The consolidated financial statements for the results of operations and financial position of a group of companies are required to be presented as if all of the companies were a single company in accordance with FASB’s Accounting Standards Codification (ASC) 810-10-10-1. There is a presumption that consolidated financial statements are more meaningful than separate financial statements and that they are usually necessary for a fair presentation when one of the entities in the consolidated group directly or indirectly has a controlling financial interest in the other entities. In general, a parent company is required to consolidate the financial information of another company if it has a “controlling financial interest” in the other company.

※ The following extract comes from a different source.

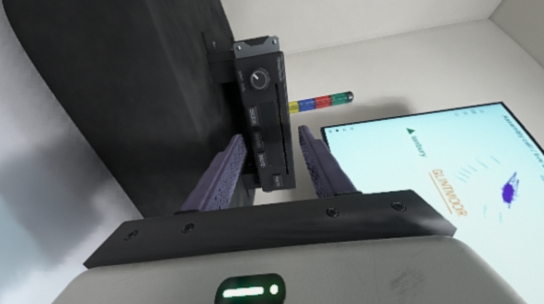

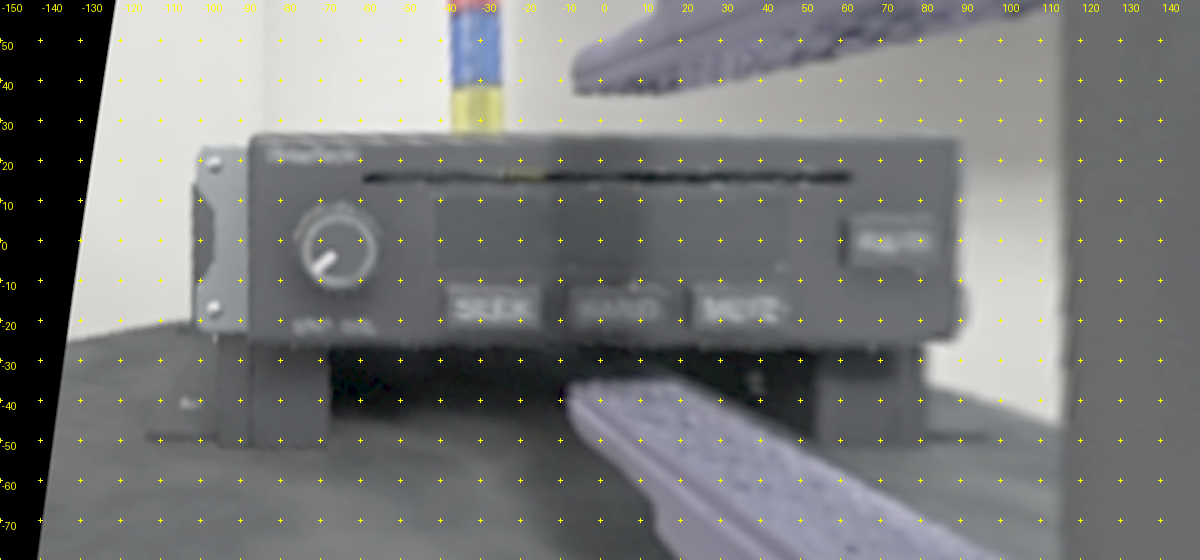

When a company acquires at least 50 percent but less than 100 percent of the equity interests of a private target company (a Minority Interest Acquisition), it can be difficult to ascertain whether the acquirer has obtained a controlling financial interest for purposes of the financial accounting rules. Minority equityholders will typically retain very limited control over the target company in a Minority Interest Acquisition and often negotiate certain rights over significant actions of the company to protect their interests. Such rights and protections may include the right to receive certain information about the target company or review books and records of the target company, preemptive rights, the ability to require the target company or the other equityholders to purchase their equity at a certain time or under certain circumstances (i.e., a “put right”) or “tag along” rights, or the right to designate a member of the target company’s board of directors (or managers) or have board observer rights. Minority equityholders often insist on having certain consent rights or require unanimous board approval (if minority equityholders have a board seat) before the target’s management (which is typically controlled by the acquirer) can make certain decisions or take certain actions that could have an adverse impact on the minority equityholders. These rights include the company’s ability to (1) change the target’s business or enter into a new line of business; (2) dissolve or liquidate the target; (3) amend or terminate any organizational or governing document; (4) sell the target or issue any equity interests of the target; (5) acquire or dispose of assets or equity interests outside the ordinary course of business; (6) incur certain indebtedness or encumber assets; (7) make certain distributions or redemptions; (8) enter into, terminate or amend material contracts; (9) approve or materially change the budget; (10) enter into any affiliate transaction; or (11) hire or fire certain employees or substantially change their compensation.